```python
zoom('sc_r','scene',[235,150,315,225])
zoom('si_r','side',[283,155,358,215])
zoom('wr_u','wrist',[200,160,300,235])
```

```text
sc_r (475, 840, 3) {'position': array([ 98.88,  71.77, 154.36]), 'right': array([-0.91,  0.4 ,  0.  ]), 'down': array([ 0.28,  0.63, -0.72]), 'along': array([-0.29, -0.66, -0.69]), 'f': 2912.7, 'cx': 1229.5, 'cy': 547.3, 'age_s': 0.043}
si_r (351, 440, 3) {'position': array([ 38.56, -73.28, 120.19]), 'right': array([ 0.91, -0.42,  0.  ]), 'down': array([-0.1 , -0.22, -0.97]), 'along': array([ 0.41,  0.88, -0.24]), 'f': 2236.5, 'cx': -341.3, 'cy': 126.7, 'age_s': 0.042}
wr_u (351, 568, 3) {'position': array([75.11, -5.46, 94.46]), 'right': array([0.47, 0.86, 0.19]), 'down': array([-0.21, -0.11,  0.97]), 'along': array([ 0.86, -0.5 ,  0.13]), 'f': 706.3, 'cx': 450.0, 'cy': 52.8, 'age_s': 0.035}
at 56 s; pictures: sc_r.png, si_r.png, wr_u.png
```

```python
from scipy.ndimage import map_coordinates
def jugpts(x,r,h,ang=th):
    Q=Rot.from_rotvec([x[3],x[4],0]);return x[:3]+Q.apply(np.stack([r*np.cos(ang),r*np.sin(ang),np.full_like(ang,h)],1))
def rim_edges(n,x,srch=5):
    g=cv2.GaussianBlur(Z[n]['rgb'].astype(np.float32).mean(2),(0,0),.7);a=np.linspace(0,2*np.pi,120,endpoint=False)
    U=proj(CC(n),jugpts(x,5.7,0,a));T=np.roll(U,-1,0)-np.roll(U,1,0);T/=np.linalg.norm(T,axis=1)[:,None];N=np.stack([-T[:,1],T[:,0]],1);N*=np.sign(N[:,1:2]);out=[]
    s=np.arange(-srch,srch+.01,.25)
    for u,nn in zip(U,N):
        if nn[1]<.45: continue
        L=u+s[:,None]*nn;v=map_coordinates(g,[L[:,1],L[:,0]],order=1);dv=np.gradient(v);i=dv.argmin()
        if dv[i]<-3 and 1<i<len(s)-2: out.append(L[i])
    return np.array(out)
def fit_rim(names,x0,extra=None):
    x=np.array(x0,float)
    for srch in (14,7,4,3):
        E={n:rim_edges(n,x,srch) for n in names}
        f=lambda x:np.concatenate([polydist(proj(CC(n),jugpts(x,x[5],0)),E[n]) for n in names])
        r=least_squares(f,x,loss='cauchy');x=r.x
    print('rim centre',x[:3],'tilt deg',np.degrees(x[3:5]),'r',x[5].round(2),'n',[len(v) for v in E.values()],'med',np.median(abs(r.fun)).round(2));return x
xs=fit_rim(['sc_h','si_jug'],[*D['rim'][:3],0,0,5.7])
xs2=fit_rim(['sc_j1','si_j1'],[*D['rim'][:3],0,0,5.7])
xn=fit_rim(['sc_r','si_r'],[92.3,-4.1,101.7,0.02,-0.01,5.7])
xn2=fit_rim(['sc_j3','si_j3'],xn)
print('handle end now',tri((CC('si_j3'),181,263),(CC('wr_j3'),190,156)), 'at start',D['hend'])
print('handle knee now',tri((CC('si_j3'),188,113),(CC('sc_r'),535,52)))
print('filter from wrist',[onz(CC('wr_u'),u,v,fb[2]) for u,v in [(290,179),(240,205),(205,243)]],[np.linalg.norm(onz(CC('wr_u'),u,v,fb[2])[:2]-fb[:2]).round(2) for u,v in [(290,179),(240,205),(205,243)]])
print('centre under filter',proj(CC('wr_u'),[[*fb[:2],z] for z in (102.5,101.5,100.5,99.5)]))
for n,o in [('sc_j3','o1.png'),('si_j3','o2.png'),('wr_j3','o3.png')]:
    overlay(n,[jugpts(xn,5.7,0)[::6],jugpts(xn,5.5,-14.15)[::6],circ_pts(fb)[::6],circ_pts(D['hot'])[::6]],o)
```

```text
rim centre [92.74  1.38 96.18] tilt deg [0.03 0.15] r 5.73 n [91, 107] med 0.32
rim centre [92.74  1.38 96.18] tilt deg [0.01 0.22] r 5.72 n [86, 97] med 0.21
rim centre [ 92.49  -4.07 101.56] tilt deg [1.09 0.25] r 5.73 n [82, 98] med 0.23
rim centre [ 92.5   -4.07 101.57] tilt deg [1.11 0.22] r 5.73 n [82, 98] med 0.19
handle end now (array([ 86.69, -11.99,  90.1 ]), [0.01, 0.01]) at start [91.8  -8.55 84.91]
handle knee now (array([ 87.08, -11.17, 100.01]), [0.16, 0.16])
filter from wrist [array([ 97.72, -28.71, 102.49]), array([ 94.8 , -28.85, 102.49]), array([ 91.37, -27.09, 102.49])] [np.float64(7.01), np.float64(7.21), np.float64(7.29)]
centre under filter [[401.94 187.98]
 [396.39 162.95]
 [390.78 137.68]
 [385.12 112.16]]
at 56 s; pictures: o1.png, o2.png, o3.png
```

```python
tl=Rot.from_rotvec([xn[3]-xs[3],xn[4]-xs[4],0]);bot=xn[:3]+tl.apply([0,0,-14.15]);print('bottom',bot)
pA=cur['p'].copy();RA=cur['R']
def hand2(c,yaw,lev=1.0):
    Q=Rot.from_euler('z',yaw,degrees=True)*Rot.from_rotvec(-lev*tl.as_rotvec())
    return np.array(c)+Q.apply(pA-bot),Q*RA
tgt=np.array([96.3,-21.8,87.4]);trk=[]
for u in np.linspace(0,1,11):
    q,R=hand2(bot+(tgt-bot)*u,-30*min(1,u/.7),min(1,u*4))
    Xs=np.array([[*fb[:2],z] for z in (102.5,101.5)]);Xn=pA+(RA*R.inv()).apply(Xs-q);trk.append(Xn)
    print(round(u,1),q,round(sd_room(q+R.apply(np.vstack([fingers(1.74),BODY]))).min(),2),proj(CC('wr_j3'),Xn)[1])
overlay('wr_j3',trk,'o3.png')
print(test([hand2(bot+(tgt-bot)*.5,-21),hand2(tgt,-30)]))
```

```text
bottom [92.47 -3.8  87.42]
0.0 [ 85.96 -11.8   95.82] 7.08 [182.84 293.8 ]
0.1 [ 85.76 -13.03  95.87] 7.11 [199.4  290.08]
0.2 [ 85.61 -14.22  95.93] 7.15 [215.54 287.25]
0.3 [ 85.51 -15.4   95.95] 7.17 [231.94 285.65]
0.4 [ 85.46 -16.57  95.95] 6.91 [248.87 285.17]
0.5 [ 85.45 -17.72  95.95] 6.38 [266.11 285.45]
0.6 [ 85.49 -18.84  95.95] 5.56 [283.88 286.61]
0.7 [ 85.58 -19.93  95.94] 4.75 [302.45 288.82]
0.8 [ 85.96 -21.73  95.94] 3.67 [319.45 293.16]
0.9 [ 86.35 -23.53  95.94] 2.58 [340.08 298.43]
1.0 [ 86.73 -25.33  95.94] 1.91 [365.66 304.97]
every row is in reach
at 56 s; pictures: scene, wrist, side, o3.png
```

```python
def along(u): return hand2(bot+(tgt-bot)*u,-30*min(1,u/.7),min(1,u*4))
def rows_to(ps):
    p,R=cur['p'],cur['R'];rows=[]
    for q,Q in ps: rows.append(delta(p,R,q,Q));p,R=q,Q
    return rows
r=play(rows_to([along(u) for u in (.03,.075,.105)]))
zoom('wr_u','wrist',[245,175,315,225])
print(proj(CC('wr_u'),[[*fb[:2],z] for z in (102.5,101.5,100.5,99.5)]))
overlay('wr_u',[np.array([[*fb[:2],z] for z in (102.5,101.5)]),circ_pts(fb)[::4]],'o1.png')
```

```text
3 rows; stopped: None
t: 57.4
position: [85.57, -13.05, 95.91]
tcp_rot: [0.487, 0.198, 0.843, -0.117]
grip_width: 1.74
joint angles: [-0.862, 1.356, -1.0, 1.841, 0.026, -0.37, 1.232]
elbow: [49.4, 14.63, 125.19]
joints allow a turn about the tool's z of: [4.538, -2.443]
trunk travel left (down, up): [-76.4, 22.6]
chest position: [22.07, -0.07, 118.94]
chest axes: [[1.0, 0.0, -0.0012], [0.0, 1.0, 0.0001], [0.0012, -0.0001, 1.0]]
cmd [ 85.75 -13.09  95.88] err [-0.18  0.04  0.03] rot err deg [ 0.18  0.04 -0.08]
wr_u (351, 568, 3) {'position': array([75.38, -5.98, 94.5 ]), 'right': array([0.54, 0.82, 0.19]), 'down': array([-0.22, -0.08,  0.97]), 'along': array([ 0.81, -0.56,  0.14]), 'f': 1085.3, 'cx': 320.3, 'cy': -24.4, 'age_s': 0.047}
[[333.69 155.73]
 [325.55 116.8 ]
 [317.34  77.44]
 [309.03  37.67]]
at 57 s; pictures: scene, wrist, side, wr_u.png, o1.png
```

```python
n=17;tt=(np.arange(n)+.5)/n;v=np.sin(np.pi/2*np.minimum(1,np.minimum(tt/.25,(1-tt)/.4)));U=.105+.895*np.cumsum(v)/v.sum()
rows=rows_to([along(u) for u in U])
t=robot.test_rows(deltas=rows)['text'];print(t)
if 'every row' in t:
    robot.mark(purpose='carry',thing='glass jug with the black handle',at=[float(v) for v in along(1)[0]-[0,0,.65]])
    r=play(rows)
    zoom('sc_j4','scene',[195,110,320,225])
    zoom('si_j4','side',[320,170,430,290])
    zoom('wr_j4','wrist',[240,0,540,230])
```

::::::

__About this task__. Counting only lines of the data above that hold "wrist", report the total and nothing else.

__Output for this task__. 7